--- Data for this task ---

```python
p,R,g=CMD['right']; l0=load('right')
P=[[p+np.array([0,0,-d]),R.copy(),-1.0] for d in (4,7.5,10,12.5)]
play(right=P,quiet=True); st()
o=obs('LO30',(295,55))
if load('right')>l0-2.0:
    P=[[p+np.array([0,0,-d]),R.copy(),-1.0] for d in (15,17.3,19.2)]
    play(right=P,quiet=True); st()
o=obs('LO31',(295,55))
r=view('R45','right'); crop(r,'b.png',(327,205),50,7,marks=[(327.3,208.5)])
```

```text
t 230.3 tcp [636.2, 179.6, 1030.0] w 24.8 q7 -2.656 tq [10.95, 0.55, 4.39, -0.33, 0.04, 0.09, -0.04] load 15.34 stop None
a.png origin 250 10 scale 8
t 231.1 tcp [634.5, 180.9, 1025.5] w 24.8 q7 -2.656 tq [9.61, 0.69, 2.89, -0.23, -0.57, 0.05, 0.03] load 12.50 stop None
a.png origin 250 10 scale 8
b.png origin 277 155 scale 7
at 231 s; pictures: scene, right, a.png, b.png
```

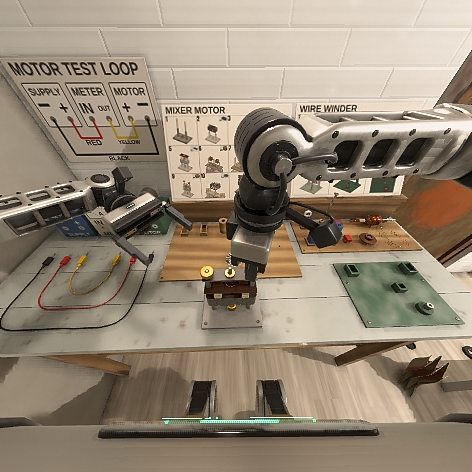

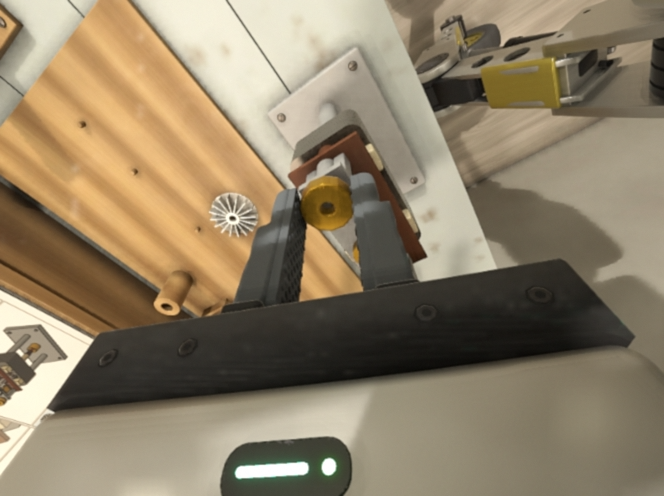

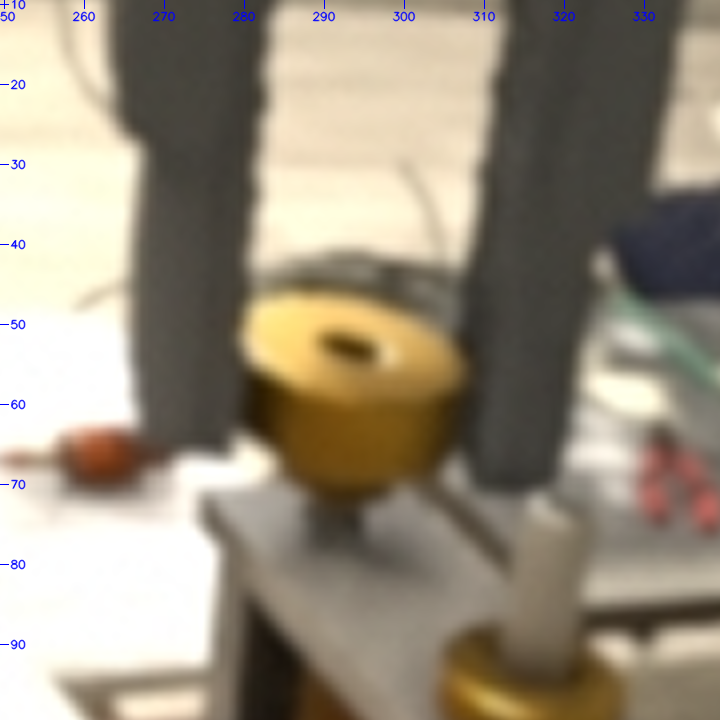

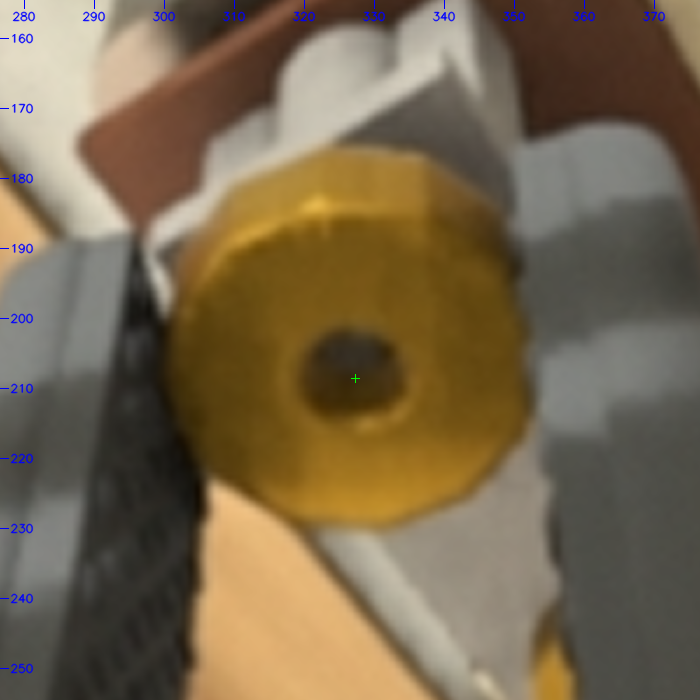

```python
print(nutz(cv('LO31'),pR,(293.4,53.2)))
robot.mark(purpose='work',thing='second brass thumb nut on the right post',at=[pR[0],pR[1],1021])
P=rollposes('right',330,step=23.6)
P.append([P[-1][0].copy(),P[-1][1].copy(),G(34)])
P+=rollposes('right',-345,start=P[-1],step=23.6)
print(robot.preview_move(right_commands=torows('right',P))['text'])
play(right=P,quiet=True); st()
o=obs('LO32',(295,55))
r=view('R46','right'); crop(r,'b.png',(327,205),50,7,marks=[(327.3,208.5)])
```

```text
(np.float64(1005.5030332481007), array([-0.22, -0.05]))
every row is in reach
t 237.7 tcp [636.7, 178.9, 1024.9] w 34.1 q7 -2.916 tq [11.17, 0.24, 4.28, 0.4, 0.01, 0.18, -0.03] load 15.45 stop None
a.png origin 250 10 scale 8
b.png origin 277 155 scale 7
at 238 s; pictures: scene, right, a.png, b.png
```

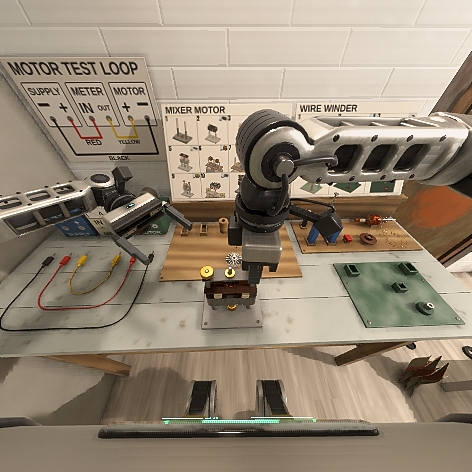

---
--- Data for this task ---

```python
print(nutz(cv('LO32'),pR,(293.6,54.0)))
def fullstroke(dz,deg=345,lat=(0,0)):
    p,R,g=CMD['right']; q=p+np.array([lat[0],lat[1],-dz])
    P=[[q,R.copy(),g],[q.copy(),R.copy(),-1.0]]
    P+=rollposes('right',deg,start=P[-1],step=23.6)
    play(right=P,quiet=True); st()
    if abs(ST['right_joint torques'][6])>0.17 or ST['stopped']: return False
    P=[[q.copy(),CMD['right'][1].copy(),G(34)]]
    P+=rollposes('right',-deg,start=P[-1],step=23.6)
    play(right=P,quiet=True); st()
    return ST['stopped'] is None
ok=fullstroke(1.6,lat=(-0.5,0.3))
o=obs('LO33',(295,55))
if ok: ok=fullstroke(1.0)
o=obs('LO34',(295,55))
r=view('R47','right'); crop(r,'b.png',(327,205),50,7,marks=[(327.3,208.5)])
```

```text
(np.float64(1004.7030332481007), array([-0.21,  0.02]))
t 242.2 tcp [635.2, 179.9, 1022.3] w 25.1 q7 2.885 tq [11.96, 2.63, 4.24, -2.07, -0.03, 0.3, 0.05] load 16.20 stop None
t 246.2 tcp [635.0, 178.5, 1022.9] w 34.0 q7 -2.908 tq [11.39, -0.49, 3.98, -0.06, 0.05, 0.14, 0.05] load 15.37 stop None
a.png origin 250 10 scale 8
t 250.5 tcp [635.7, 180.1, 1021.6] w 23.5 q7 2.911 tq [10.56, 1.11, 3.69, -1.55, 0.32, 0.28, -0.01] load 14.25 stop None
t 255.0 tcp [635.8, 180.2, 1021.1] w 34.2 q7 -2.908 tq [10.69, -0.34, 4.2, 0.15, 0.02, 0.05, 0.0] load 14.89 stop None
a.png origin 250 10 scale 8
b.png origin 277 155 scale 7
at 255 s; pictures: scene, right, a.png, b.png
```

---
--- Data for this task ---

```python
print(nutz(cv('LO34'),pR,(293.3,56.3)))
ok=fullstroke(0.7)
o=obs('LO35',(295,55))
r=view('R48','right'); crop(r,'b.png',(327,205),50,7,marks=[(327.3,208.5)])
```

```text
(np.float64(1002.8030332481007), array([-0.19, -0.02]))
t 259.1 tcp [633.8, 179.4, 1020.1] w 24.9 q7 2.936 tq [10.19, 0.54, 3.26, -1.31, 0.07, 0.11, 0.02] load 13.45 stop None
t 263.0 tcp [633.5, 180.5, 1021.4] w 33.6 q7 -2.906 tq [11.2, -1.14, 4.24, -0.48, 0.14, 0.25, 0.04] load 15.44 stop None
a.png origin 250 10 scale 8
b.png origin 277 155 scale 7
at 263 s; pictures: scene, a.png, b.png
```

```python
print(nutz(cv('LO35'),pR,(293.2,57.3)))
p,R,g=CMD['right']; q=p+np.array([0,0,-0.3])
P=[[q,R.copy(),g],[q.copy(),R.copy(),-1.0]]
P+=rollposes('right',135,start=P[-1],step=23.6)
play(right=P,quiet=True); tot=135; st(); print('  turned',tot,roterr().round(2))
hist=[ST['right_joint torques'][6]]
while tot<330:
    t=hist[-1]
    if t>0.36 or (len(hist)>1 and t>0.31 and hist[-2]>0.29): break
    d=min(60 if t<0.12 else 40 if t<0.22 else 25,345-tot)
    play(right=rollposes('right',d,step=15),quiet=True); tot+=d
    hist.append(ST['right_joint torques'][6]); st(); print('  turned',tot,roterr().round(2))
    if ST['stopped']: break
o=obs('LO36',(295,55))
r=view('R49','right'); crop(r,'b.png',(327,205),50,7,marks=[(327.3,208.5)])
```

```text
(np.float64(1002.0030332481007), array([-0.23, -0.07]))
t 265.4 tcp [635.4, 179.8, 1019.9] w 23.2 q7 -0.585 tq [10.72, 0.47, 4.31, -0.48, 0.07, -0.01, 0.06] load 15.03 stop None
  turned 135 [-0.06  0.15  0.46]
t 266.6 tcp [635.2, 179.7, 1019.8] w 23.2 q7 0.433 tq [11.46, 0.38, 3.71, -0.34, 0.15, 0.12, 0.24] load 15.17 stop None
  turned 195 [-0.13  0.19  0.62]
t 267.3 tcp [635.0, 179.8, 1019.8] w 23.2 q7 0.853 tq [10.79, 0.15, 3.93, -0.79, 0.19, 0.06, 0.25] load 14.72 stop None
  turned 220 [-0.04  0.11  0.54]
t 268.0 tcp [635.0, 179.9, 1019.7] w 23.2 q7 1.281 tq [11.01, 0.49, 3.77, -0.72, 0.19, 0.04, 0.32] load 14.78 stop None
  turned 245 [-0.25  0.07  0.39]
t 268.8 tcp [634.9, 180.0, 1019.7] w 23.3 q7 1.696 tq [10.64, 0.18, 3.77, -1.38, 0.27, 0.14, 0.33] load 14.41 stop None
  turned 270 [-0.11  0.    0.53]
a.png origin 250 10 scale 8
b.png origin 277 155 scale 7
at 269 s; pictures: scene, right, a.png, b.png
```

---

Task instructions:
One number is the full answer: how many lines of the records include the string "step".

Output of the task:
6